Camila Cabello / C,XOXO


Mauvaise et bonne nouvelle concernant le nouvel album de Camila Cabello. La mauvaise nouvelle – même si elle n’est pas surprenante – est que « C,XOXO » ne fera pas non plus passer Cabello dans la prochaine ligue pop, malgré le soutien de l’ensemble de l’industrie. Son single principal, « I Luv It », a fait le buzz, notamment sur les réseaux sociaux, mais n’a produit aucun impact dans le monde réel. Le prochain single, ‘He Knows’, est passé complètement inaperçu malgré la collaboration de Lil Nas. Ils se disputent une relation.

La bonne nouvelle c’est que ‘C,XOXO’ a musicalement quelque chose à dire en misant sur un son qui s’écarte de la formule. La ressemblance de « I Luv It » avec n’importe quelle production de Charli XCX est évidente, mais son refrain grinçant finit par être drôle. Pas tellement le vers murmuré de l’artiste invité Playboi Carti, qui semble avoir improvisé son rôle sans trop de soin.
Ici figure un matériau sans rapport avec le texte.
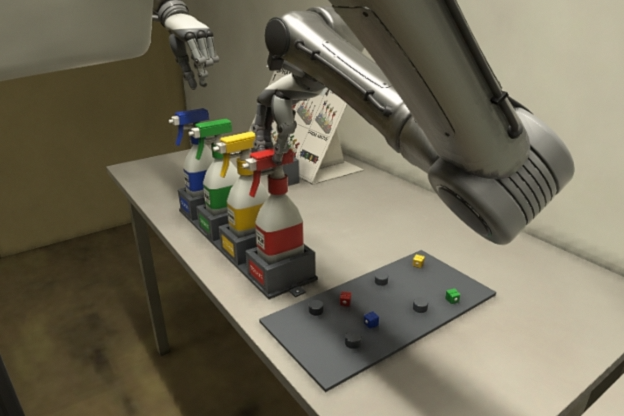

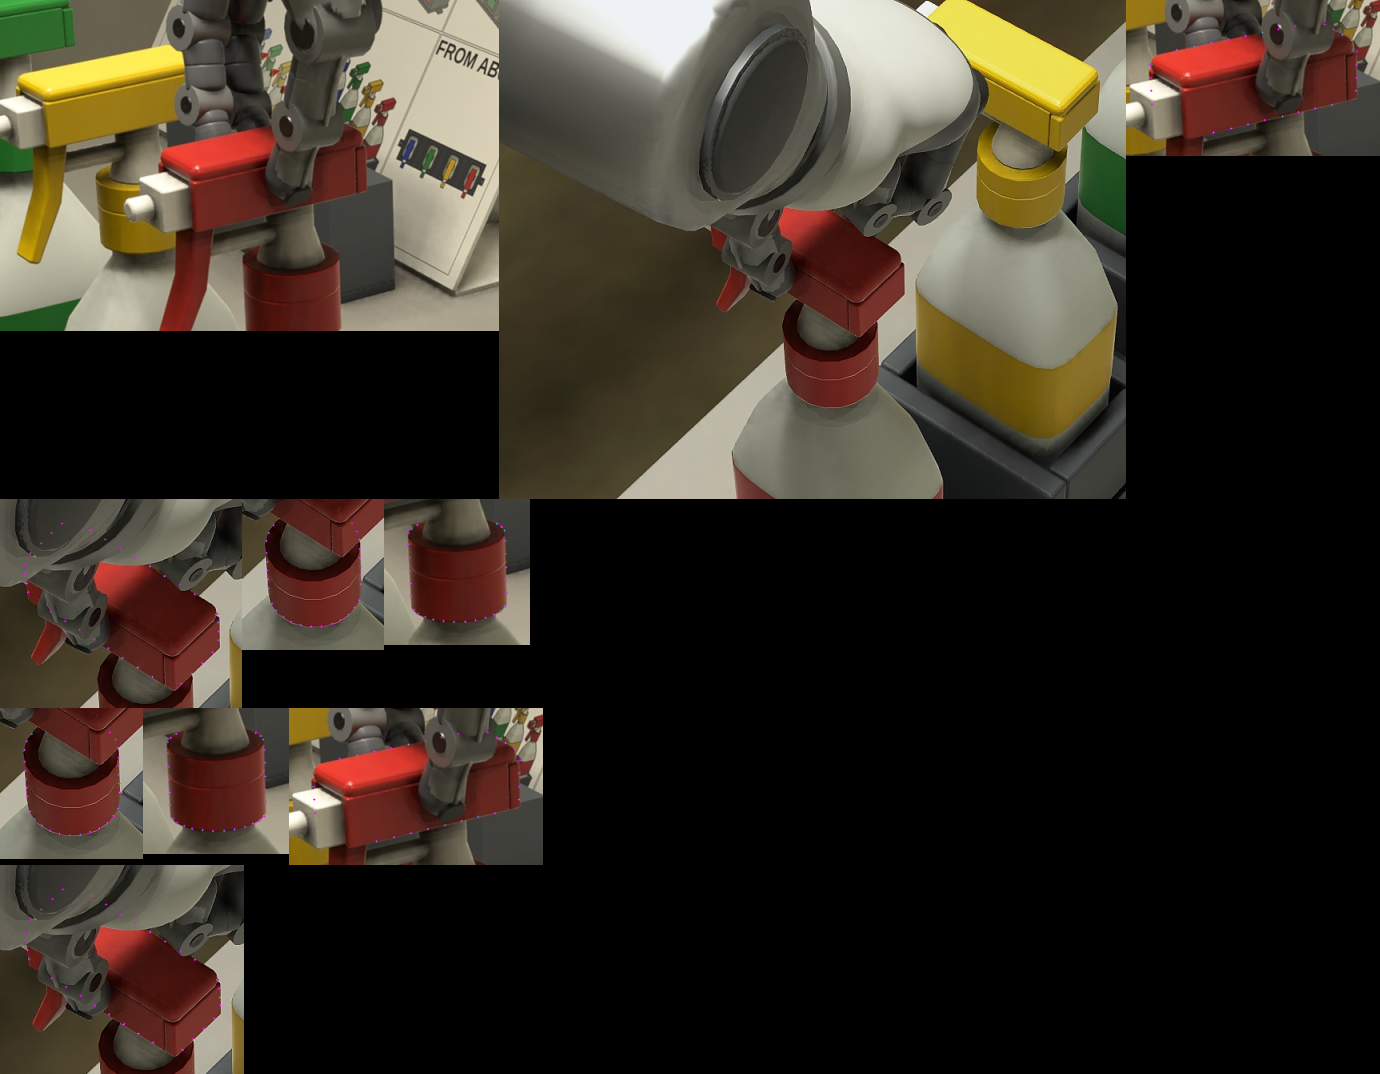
Ce qui ressort de « C,XOXO » est la clarté de ses influences. Avec El Guincho et Jasper Harris, surtout, Cabello a créé un son frais et effervescent qui se retrouve dans l’esthétique de « MOTOMAMI », « Caprisongs », Frank Ocean et d’autres formes urbaines actuelles. La séquence de « C,XOXO » se veut à la fois libre et « rebelle », passant d’un style à l’autre sans trop de réflexion, et la conception sonore renonce délibérément à la netteté typique de la pop en optant pour un style – trompeusement – de maquette qui joue avec dissonance et laideur à des points précis. Par exemple, dans le piano de « Chanel No. 5 » ou dans les claviers désaccordés de « June Gloom ». Les intermèdes – 5 au total – ne semblent pas se soucier de savoir s’ils apportent quelque chose ou non.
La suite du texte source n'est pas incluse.